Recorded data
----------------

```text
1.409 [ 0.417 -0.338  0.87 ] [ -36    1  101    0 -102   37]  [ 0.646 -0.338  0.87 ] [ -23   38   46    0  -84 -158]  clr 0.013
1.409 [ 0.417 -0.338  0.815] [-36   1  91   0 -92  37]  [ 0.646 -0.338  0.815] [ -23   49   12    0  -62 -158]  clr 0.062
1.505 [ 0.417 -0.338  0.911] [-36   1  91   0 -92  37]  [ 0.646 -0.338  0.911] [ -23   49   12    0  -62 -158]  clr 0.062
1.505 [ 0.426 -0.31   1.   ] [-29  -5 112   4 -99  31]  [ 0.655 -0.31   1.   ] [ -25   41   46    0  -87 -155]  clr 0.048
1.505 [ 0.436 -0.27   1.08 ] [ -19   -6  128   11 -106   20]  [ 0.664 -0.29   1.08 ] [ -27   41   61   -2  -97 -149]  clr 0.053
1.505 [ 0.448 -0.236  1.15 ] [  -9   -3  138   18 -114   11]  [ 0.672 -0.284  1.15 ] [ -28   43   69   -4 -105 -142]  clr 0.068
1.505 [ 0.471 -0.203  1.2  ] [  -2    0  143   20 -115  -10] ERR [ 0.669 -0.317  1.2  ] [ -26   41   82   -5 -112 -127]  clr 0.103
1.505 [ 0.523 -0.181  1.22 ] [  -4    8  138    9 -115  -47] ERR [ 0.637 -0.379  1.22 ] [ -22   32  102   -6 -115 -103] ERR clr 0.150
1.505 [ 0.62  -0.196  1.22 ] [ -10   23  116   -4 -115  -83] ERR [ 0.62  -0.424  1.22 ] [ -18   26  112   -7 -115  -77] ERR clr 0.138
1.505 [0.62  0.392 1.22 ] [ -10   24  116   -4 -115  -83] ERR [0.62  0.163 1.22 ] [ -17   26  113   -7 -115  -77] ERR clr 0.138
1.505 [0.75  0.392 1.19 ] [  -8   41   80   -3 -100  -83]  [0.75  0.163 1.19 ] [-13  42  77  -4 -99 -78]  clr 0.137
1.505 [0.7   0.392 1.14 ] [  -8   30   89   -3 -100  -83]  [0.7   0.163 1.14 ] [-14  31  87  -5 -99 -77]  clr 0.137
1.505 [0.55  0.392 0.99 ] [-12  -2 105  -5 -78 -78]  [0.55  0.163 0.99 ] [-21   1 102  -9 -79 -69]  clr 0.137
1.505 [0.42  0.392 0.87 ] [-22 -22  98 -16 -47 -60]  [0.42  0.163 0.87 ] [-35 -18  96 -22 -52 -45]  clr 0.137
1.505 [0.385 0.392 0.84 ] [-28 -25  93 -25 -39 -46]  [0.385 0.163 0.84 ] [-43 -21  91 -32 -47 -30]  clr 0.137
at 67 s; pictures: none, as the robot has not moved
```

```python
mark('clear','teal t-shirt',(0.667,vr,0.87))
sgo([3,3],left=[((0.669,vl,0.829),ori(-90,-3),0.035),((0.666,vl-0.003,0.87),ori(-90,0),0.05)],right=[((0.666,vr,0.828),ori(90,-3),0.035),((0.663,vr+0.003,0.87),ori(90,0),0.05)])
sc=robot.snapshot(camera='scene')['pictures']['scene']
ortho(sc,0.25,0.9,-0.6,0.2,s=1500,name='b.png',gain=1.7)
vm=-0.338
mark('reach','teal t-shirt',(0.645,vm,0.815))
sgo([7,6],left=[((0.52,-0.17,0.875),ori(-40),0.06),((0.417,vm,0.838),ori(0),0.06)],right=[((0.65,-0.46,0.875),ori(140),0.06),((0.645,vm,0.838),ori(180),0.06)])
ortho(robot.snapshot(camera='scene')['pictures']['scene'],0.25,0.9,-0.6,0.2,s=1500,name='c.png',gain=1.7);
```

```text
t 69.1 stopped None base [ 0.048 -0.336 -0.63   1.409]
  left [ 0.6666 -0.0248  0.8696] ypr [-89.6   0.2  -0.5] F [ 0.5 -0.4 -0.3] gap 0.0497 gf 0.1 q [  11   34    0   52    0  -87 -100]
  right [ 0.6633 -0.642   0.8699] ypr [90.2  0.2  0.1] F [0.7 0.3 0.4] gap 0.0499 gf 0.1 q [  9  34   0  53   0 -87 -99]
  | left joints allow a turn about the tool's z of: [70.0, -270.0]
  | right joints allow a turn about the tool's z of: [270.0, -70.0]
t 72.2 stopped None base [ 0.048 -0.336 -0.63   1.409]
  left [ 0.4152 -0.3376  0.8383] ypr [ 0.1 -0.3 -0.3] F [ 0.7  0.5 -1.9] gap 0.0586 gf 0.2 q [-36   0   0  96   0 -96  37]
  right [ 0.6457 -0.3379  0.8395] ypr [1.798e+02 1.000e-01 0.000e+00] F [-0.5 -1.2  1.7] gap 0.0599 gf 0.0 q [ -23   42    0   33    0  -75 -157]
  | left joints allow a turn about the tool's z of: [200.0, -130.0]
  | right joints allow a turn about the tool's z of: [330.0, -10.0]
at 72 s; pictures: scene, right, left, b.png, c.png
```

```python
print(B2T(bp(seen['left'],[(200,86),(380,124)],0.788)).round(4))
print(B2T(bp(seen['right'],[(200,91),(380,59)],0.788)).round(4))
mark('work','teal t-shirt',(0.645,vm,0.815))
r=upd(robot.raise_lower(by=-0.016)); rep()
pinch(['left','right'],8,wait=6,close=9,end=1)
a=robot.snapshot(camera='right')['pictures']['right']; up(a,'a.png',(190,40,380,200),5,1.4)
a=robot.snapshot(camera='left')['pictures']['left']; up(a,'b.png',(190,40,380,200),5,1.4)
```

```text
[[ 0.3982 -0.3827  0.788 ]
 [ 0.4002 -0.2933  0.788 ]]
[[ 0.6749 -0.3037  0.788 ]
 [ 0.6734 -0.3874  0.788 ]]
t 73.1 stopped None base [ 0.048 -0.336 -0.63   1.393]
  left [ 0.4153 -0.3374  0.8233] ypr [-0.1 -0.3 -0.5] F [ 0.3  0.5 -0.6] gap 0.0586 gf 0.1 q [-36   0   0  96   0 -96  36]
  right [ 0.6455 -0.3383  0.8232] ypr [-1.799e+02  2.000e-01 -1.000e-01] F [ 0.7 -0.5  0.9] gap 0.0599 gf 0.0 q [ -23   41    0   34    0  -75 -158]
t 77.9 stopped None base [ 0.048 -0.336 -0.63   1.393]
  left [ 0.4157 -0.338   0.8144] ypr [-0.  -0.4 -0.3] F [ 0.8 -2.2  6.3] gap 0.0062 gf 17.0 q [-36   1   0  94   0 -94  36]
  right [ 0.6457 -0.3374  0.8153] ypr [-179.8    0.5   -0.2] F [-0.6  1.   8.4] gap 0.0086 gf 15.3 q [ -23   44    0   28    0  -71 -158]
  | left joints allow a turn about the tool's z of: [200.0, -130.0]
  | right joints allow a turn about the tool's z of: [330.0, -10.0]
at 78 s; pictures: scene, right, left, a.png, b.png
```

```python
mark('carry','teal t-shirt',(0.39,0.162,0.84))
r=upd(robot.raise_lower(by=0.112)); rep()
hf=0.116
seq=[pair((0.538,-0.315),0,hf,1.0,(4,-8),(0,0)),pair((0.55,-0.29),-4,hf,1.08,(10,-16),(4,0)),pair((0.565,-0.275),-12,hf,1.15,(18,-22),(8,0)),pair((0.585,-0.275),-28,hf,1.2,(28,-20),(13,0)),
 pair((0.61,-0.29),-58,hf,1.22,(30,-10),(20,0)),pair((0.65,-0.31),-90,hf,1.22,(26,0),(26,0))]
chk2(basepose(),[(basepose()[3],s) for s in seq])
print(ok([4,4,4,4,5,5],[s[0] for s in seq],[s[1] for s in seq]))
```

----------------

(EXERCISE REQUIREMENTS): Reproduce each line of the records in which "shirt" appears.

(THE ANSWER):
mark('clear','teal t-shirt',(0.667,vr,0.87))
mark('reach','teal t-shirt',(0.645,vm,0.815))
mark('work','teal t-shirt',(0.645,vm,0.815))
mark('carry','teal t-shirt',(0.39,0.162,0.84))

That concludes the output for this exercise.